Yet Abbott claims there is no evidence linking the formula to these infants’ deaths. The U.S. Department of Justice filed a complaint and consent decree against Abbott and three of its executives, saying Abbott staff “have been unwilling or unable to implement sustainable corrective actions to ensure the safety and quality of food manufactured for infants.”

The resulting formula shortage has been too much to bear, nevertheless. The FDA has reached an agreement with Abbott to allow the company to start up production again in two weeks, on the condition that it overhaul its safety protocols and procedures. New products are estimated to reach store shelves by late June or early July. In the meantime, the FDA will streamline its review process for imported formula to make it easier for foreign manufacturers to sell to the U.S., and in a somewhat amusing return to the era of wet nurses, milk banks have gained popularity as another alternative.

The problem is, of course, that like both foreign formulas and domestically manufactured ones, the best natural sustenance for a child also cannot be turned on and off like a switch. While some have asked the obvious question online (Why not breastfeed?) it has been met with the obvious answer. Still, it is worth thinking about how we’ve managed to create a shortage that does not exist as such in nature—in other words, why so many women are dependent on formula, which I would suggest has at least as much to do with culture as it does the real challenges of breastfeeding (and as a first time mom mere weeks from entering the fray, I have learned from mentors that there are plenty).

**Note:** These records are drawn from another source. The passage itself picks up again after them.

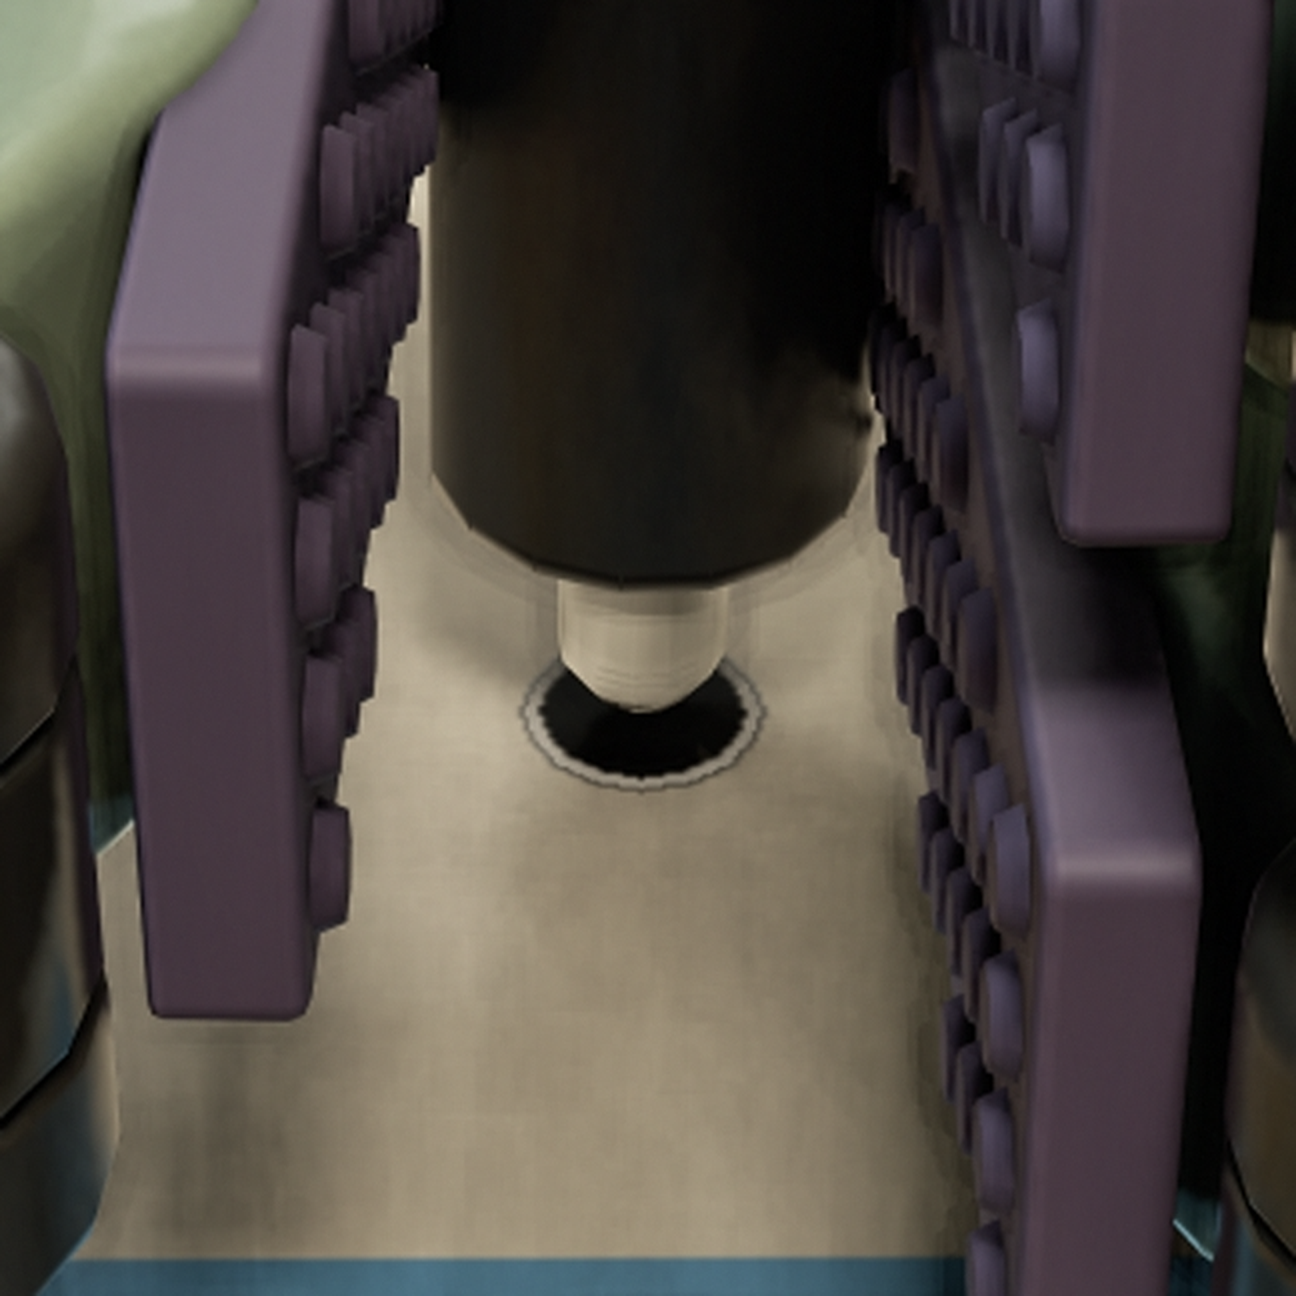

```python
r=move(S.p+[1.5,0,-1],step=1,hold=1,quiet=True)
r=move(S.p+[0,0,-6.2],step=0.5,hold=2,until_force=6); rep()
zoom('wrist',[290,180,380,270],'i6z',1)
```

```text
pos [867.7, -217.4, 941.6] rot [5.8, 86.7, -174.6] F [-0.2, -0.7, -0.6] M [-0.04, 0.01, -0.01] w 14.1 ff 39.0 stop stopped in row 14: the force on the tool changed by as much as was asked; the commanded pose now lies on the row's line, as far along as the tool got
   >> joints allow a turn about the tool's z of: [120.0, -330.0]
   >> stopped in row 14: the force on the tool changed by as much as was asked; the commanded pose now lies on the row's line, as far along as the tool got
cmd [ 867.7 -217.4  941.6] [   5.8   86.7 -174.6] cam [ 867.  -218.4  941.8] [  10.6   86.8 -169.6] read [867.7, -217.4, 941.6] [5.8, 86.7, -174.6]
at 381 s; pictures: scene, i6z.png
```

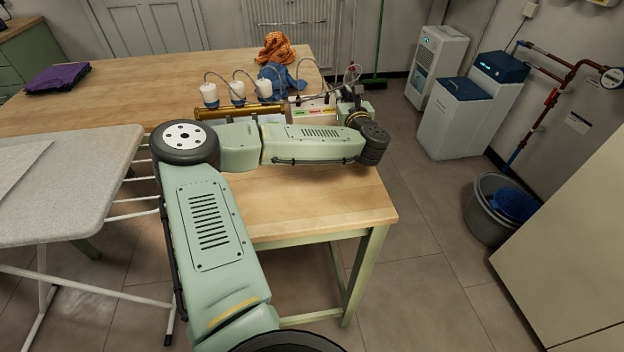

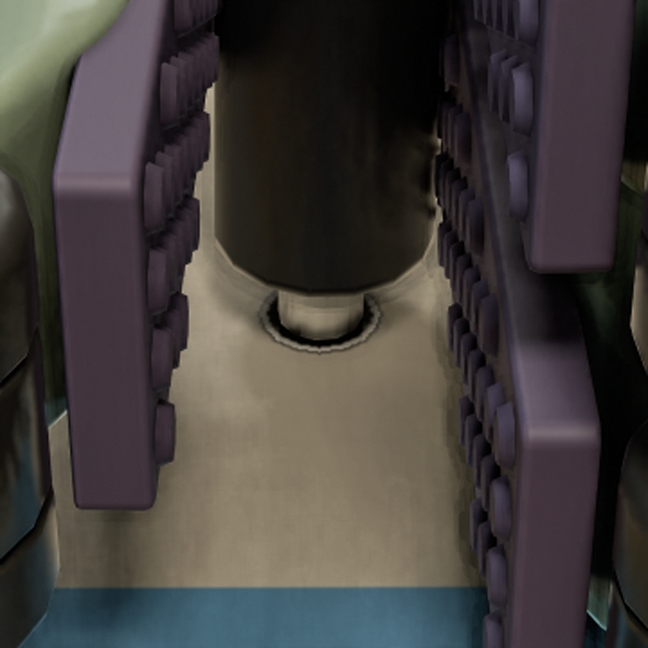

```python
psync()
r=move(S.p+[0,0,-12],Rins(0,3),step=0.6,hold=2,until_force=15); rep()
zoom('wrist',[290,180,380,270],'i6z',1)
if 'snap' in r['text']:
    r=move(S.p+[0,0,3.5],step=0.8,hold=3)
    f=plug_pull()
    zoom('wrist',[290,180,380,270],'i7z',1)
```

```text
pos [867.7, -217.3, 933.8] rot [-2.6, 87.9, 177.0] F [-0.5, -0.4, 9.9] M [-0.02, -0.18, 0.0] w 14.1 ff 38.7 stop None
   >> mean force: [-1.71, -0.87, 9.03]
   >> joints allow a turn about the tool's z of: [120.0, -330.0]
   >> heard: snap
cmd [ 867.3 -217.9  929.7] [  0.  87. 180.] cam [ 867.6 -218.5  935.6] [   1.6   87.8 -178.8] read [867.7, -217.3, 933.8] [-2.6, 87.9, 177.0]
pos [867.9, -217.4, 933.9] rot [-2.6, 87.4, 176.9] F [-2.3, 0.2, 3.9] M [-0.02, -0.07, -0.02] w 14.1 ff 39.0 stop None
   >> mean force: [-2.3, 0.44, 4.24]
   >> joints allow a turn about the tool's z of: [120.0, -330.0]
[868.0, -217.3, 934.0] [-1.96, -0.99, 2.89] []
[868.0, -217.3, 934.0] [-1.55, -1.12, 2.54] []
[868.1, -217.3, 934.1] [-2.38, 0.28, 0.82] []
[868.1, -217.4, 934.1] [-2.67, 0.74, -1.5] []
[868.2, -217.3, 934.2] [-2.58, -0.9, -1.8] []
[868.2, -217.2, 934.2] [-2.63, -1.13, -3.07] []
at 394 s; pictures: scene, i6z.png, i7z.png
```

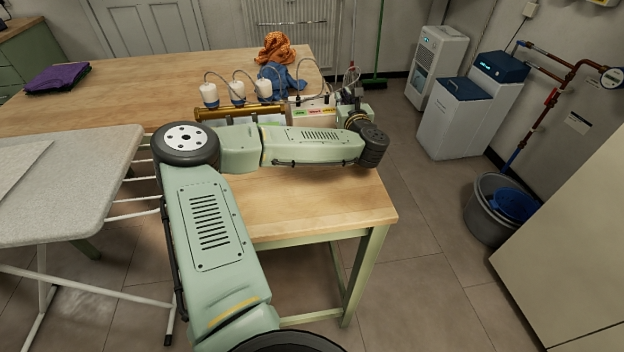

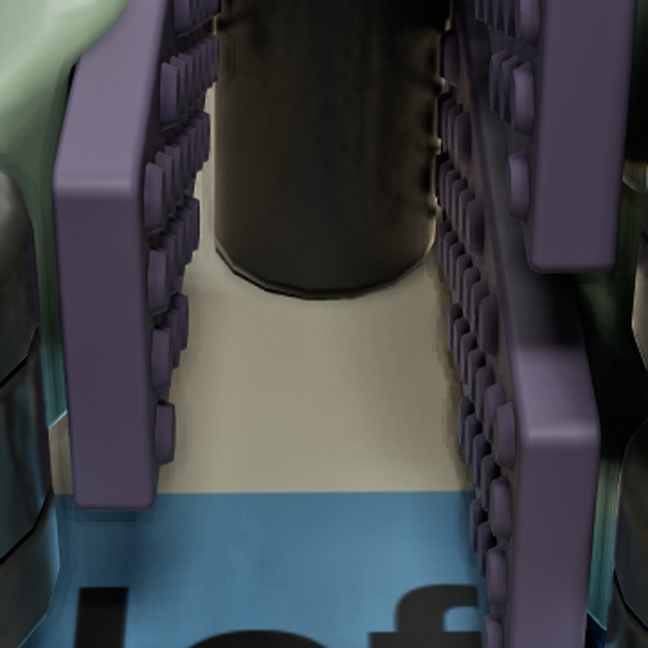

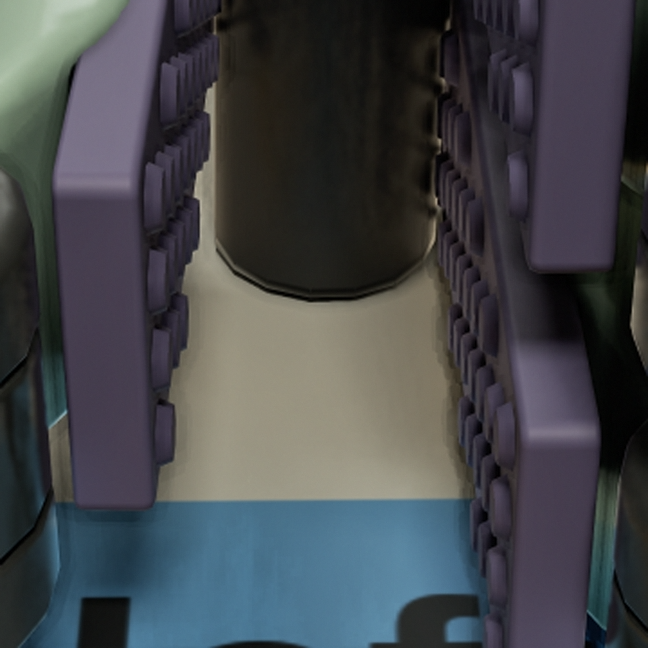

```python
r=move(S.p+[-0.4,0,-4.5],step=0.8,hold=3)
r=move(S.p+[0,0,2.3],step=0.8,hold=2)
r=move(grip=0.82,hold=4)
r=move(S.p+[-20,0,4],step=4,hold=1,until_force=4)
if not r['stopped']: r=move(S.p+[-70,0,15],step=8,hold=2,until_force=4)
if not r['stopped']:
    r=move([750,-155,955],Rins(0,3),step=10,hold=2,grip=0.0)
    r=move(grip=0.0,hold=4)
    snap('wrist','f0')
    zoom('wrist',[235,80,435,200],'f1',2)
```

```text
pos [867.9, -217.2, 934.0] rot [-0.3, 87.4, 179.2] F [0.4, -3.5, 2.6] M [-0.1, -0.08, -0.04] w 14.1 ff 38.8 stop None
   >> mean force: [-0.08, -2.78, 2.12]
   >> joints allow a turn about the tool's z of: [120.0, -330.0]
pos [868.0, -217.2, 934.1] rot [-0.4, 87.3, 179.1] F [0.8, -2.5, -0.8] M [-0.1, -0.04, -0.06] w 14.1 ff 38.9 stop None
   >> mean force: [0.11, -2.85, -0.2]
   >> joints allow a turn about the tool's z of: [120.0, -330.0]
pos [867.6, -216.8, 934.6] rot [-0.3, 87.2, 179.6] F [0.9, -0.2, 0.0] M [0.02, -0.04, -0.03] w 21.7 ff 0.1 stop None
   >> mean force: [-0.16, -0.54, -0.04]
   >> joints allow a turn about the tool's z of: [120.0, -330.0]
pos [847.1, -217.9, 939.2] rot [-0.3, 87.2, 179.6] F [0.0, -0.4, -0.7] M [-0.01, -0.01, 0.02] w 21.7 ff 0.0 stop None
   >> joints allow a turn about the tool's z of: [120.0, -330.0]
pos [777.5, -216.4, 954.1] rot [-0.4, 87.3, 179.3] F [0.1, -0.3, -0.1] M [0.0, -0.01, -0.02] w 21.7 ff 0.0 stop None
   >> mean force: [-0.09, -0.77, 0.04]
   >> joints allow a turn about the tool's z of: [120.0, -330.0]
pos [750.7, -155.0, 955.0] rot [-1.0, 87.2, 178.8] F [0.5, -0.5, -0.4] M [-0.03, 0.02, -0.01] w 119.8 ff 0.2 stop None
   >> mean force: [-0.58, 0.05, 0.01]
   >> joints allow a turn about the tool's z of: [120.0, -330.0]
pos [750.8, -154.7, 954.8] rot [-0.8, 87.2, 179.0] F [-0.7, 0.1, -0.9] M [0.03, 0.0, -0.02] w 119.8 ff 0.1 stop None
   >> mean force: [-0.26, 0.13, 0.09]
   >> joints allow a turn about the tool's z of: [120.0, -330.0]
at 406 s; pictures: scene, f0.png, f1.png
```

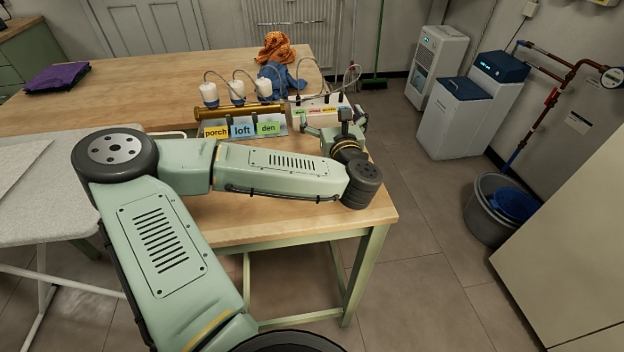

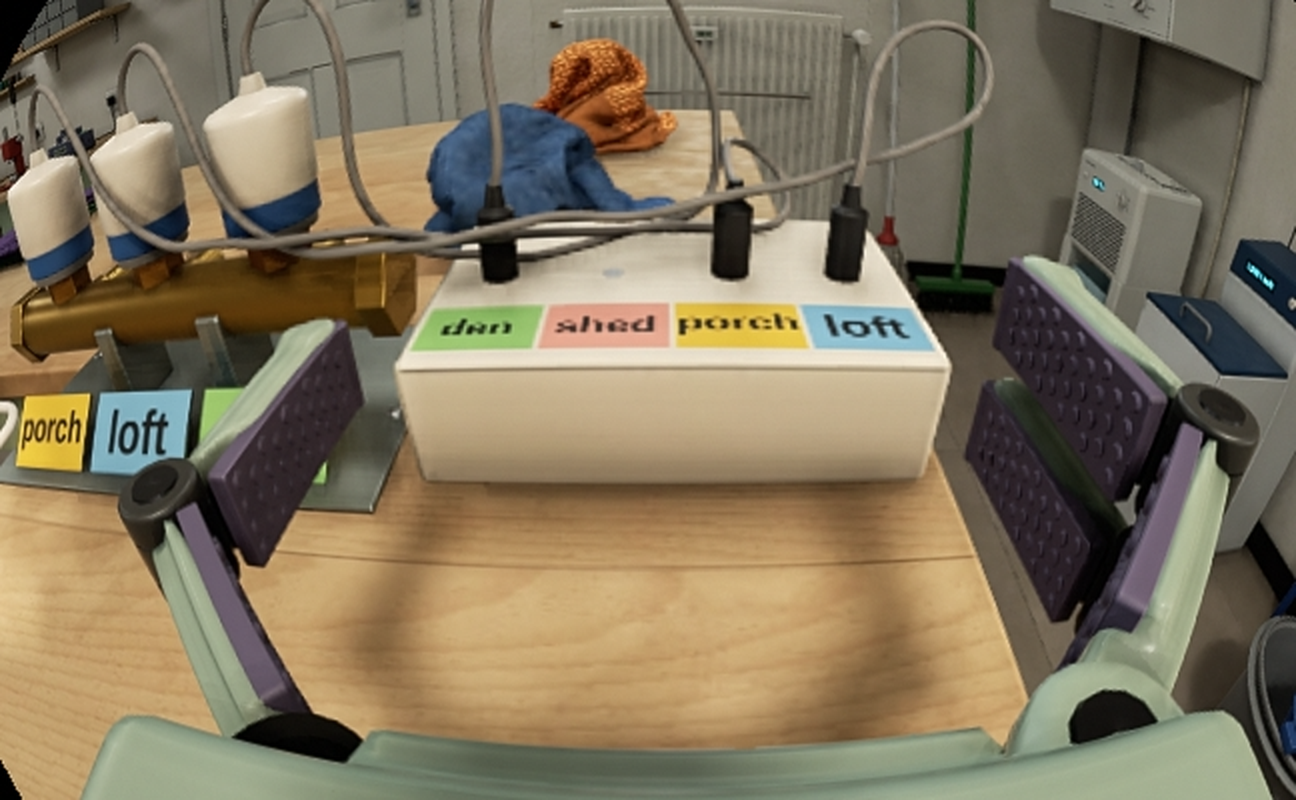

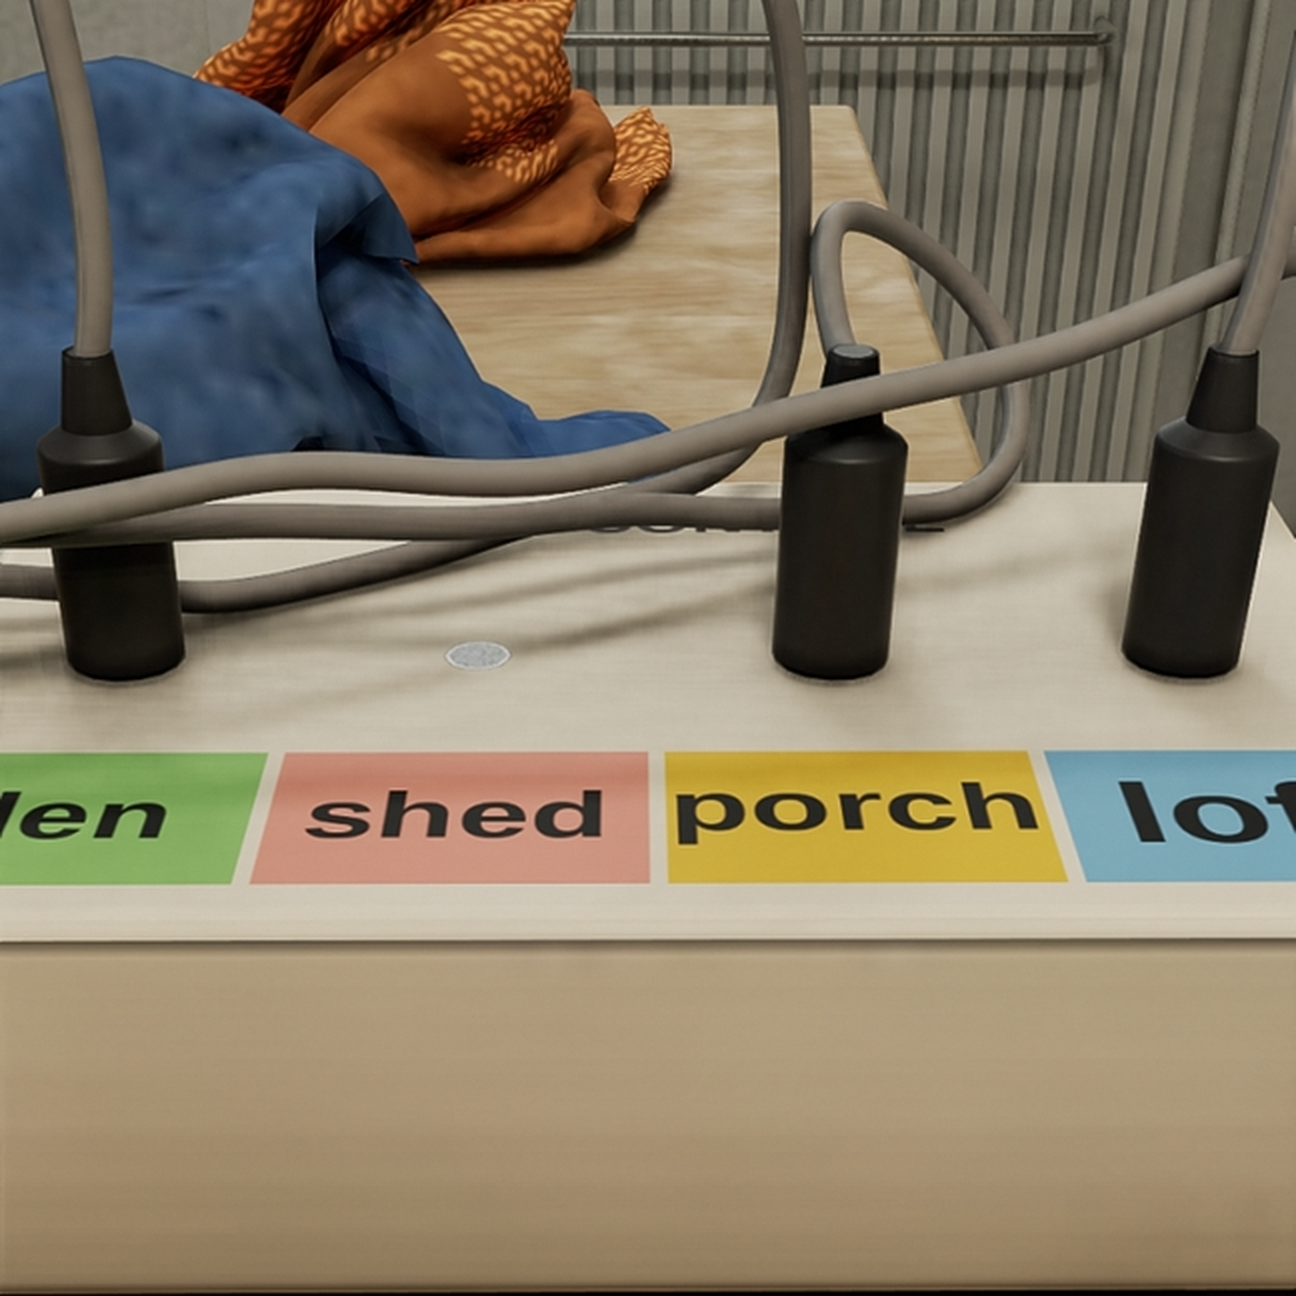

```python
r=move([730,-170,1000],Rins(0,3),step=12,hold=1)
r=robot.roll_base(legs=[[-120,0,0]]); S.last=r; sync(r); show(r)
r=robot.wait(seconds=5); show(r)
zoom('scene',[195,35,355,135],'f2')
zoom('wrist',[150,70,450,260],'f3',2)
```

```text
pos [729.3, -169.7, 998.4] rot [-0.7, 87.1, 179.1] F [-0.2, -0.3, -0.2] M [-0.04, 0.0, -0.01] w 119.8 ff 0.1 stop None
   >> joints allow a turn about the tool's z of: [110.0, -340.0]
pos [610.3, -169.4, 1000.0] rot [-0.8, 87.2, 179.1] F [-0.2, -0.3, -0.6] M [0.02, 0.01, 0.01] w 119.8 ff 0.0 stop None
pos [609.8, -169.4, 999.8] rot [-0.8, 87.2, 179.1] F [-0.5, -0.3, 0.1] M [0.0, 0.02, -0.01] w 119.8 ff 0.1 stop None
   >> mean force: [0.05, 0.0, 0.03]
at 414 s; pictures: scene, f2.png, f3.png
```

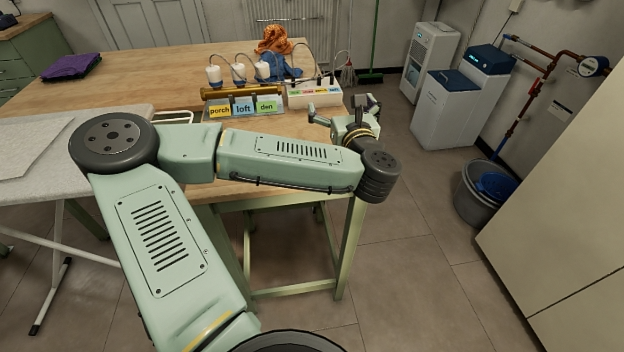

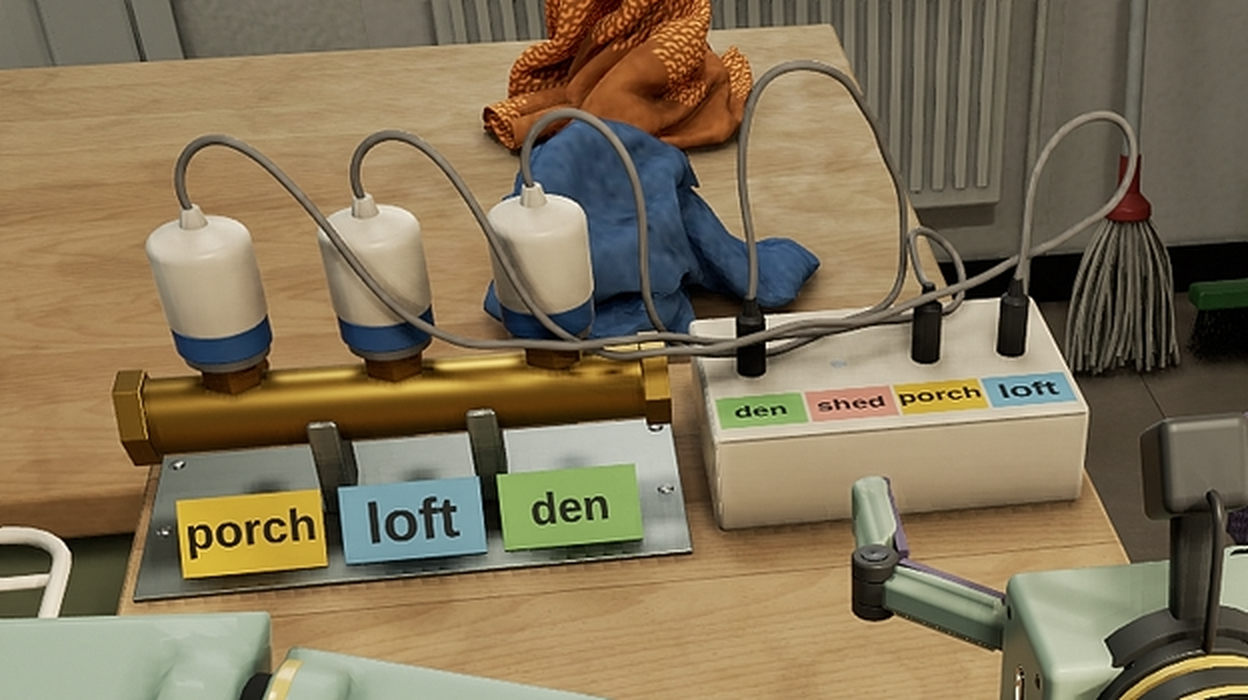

It would be practically impossible, for example, for a woman to return to an office full-time and also breastfeed her child without some sort of formula supplement. Nature’s supply-and-demand cycle requires she be with her child (or pump) frequently throughout the day, depending on the baby’s stage of development, something even the best office environment would be hard pressed to accommodate for. Environmental factors, too, like stress, malnutrition, dehydration, and fatigue, can also impact a mother’s supply, whatever her intentions of being both full-time feeder and full-time girl boss. Not to mention those mothers who would do anything to stay home but cannot, either because their husbands do not make enough to afford them to slow or stop work, or because they do not have husbands.

What is to be done? Several ideas come to mind, of which paid family leave, remote work, and paying fathers a family wage are only a few. Repairing the corrupt state incentives that have led to our high divorce and single-motherhood rates would be another idea.

The problem of starving children and helpless mothers is nothing new; the solutions, likewise, are hardly revolutionary.